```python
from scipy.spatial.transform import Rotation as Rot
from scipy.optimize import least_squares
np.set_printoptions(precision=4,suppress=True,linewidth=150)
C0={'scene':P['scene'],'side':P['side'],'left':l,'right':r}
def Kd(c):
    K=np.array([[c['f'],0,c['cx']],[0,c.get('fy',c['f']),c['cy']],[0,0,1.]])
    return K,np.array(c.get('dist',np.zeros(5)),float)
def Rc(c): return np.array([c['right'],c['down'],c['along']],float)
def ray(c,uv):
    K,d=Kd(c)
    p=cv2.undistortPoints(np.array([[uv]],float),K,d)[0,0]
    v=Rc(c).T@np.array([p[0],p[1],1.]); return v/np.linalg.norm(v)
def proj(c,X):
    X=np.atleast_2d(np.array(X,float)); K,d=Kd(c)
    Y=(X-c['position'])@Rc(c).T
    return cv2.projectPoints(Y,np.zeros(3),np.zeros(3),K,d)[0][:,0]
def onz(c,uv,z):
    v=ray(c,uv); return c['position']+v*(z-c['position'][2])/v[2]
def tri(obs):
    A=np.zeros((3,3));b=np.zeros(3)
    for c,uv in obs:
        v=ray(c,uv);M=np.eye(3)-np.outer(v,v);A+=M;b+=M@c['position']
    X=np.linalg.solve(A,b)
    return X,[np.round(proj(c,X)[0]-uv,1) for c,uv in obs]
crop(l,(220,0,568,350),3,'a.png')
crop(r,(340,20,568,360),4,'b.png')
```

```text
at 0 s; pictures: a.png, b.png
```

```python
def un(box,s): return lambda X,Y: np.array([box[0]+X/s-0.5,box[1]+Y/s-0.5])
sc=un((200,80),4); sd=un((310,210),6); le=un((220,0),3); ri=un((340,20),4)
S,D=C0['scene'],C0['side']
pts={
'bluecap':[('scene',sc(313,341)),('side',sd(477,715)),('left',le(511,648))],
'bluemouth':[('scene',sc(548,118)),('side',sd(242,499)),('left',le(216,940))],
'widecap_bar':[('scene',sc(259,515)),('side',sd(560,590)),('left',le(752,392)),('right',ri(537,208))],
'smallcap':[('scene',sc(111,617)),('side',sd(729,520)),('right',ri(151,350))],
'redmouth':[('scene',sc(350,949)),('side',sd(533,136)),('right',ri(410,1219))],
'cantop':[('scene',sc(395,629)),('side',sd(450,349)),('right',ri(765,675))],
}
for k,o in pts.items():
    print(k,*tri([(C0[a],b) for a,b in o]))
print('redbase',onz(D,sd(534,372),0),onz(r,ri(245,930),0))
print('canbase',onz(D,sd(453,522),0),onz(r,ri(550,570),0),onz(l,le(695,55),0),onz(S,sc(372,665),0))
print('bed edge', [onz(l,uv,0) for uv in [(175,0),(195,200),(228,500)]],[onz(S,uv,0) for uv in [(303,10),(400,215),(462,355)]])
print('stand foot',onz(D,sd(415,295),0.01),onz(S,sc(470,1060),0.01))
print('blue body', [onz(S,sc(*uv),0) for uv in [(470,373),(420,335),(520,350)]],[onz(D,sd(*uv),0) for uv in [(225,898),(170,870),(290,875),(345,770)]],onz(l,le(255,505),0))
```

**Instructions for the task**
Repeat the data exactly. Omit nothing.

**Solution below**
```python
from scipy.spatial.transform import Rotation as Rot
from scipy.optimize import least_squares
np.set_printoptions(precision=4,suppress=True,linewidth=150)
C0={'scene':P['scene'],'side':P['side'],'left':l,'right':r}
def Kd(c):
    K=np.array([[c['f'],0,c['cx']],[0,c.get('fy',c['f']),c['cy']],[0,0,1.]])
    return K,np.array(c.get('dist',np.zeros(5)),float)
def Rc(c): return np.array([c['right'],c['down'],c['along']],float)
def ray(c,uv):
    K,d=Kd(c)
    p=cv2.undistortPoints(np.array([[uv]],float),K,d)[0,0]
    v=Rc(c).T@np.array([p[0],p[1],1.]); return v/np.linalg.norm(v)
def proj(c,X):
    X=np.atleast_2d(np.array(X,float)); K,d=Kd(c)
    Y=(X-c['position'])@Rc(c).T
    return cv2.projectPoints(Y,np.zeros(3),np.zeros(3),K,d)[0][:,0]
def onz(c,uv,z):
    v=ray(c,uv); return c['position']+v*(z-c['position'][2])/v[2]
def tri(obs):
    A=np.zeros((3,3));b=np.zeros(3)
    for c,uv in obs:
        v=ray(c,uv);M=np.eye(3)-np.outer(v,v);A+=M;b+=M@c['position']
    X=np.linalg.solve(A,b)
    return X,[np.round(proj(c,X)[0]-uv,1) for c,uv in obs]
crop(l,(220,0,568,350),3,'a.png')
crop(r,(340,20,568,360),4,'b.png')
```

```text
at 0 s; pictures: a.png, b.png
```

```python
def un(box,s): return lambda X,Y: np.array([box[0]+X/s-0.5,box[1]+Y/s-0.5])
sc=un((200,80),4); sd=un((310,210),6); le=un((220,0),3); ri=un((340,20),4)
S,D=C0['scene'],C0['side']
pts={
'bluecap':[('scene',sc(313,341)),('side',sd(477,715)),('left',le(511,648))],
'bluemouth':[('scene',sc(548,118)),('side',sd(242,499)),('left',le(216,940))],
'widecap_bar':[('scene',sc(259,515)),('side',sd(560,590)),('left',le(752,392)),('right',ri(537,208))],
'smallcap':[('scene',sc(111,617)),('side',sd(729,520)),('right',ri(151,350))],
'redmouth':[('scene',sc(350,949)),('side',sd(533,136)),('right',ri(410,1219))],
'cantop':[('scene',sc(395,629)),('side',sd(450,349)),('right',ri(765,675))],
}
for k,o in pts.items():
    print(k,*tri([(C0[a],b) for a,b in o]))
print('redbase',onz(D,sd(534,372),0),onz(r,ri(245,930),0))
print('canbase',onz(D,sd(453,522),0),onz(r,ri(550,570),0),onz(l,le(695,55),0),onz(S,sc(372,665),0))
print('bed edge', [onz(l,uv,0) for uv in [(175,0),(195,200),(228,500)]],[onz(S,uv,0) for uv in [(303,10),(400,215),(462,355)]])
print('stand foot',onz(D,sd(415,295),0.01),onz(S,sc(470,1060),0.01))
print('blue body', [onz(S,sc(*uv),0) for uv in [(470,373),(420,335),(520,350)]],[onz(D,sd(*uv),0) for uv in [(225,898),(170,870),(290,875),(345,770)]],onz(l,le(255,505),0))
```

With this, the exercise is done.